ただこの内容が28型に映るので、実際は文字がかなり小さく、とても普通(?)には読めない状態となる。MacBook ProのようにRetina表示モードが欲しいところだ(噂によれば次アップデートで対応する予定とか)。
おそらくWindows 8.1でも、Windowsストアアプリは別としてデスクトップ環境を使うときは同じで、ある程度はスケーリングできるものの、8型のThinkPad 8でも使いやすいレベルまではスケーリングできなかった経験上、この状態と大差ないと思われる。
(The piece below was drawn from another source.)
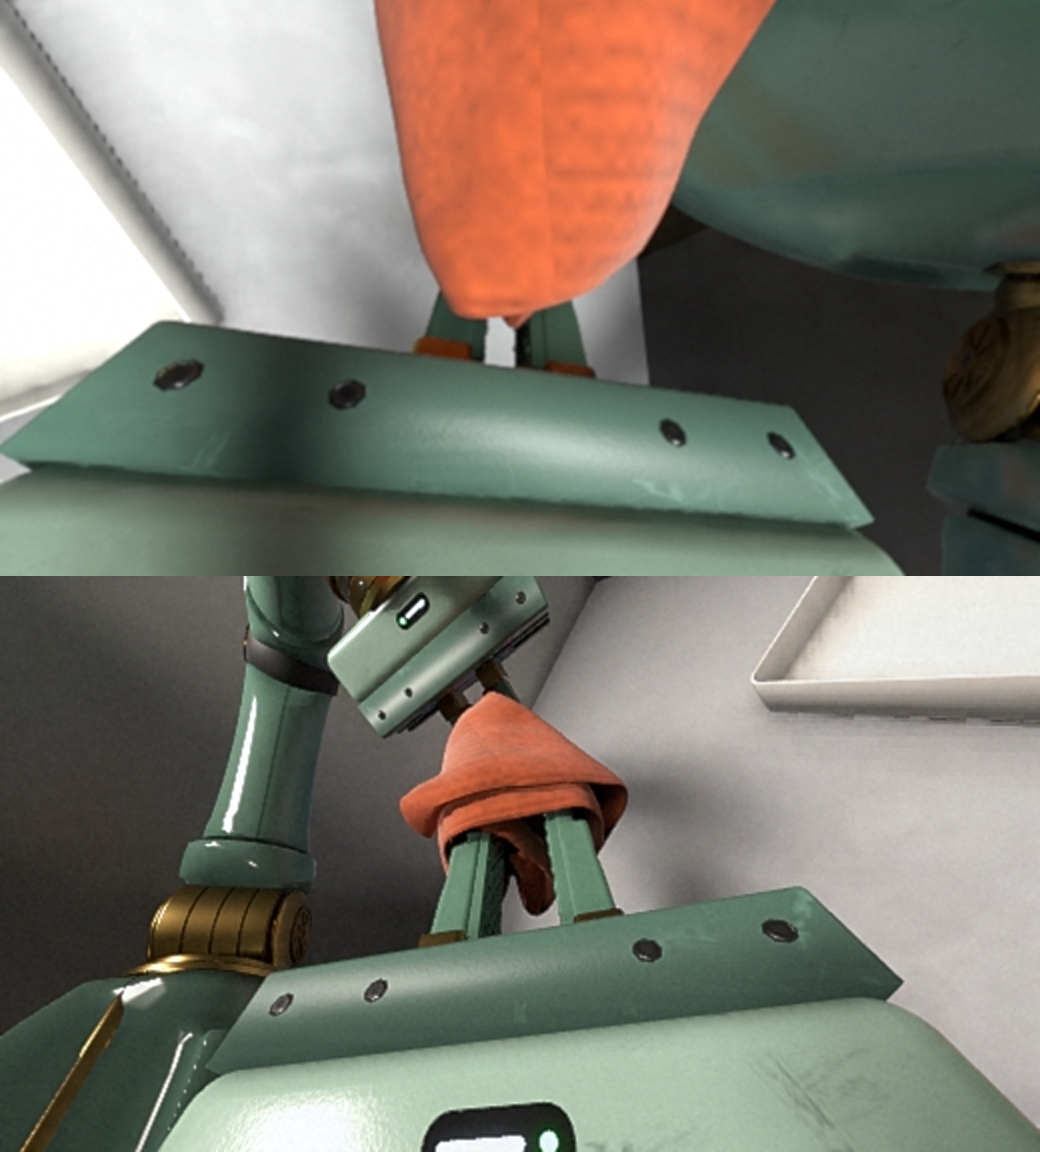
もう少し先かと思っていたPCでの4K環境がこんなに早いタイミングでやってきたこともあり、OS側の対応が追い付いていない状態と言える。現状としては、HDやフルHD解像度のディスプレイをメインとし、この4Kディスプレイを(Photoshopなど)超高解像度が必要なワークスペースとする、デュアルディスプレイのセカンダリとして使用するのが実用的だろう。
また、Sandy Bridgeではパワー不足なのか、等倍での動画や写真の再生は問題ないものの、全画面表示すると、動画の激しいコマ落ちはもちろん、写真でさえもタイルが順に埋まるようにパラパラと表示される。機会があれば最新環境で再トライしたいところ。
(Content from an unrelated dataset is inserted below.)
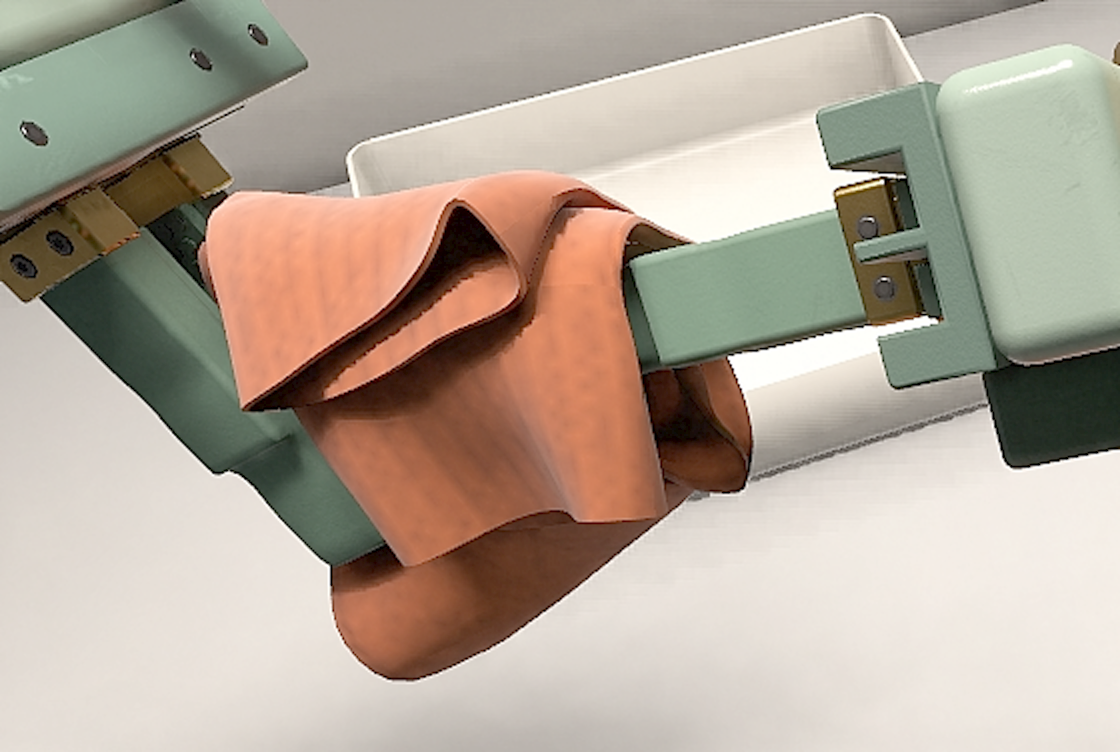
ColorSyncユーティリティのチャートは手前側(色あり)がsRGB、後ろ側(モノクロ)がDELL「P2815Q」となっている。sRGBを綺麗にカバーした上に色域が広いことが分かる。これだけ違うとsRGBとは異なった発色になるため、sRGBエミュレーションモードも欲しいところだが、先に書いたようにその機能は搭載していない。
セットアップに関しては、今回はMac OS Xで試したので、特にインストールするソフトウェアはなく、Windowsに関しては「Dellディスプレイマネージャ」を利用することができる。
機能はユーザーガイドの画面キャプチャを参考にして欲しいが、「クイック設定」、「ベーシック機能」、「オートモード」、「省エネルギー機能」などが、PCのパネルから設定できる。オートモードは、起動するアプリに応じてプリセットの種類を変更すること可能だ。
以上のようにデル「P2815Q」は、7万円を切った、購入しやすい価格帯の4Kディスプレイだ。スペック上気になっていた30HzやTNパネルは、用途にもよるだろうが、ほぼ気にならない範囲に収まっている。3系統の入力に加え、DisplayPort出力や4ポートのUSB 3.0 Hubも魅力的だ。
グラフィックスのパワーはそれなりに必要だが、安価に4K環境を構築したいユーザーにお勧めの逸品と言えよう。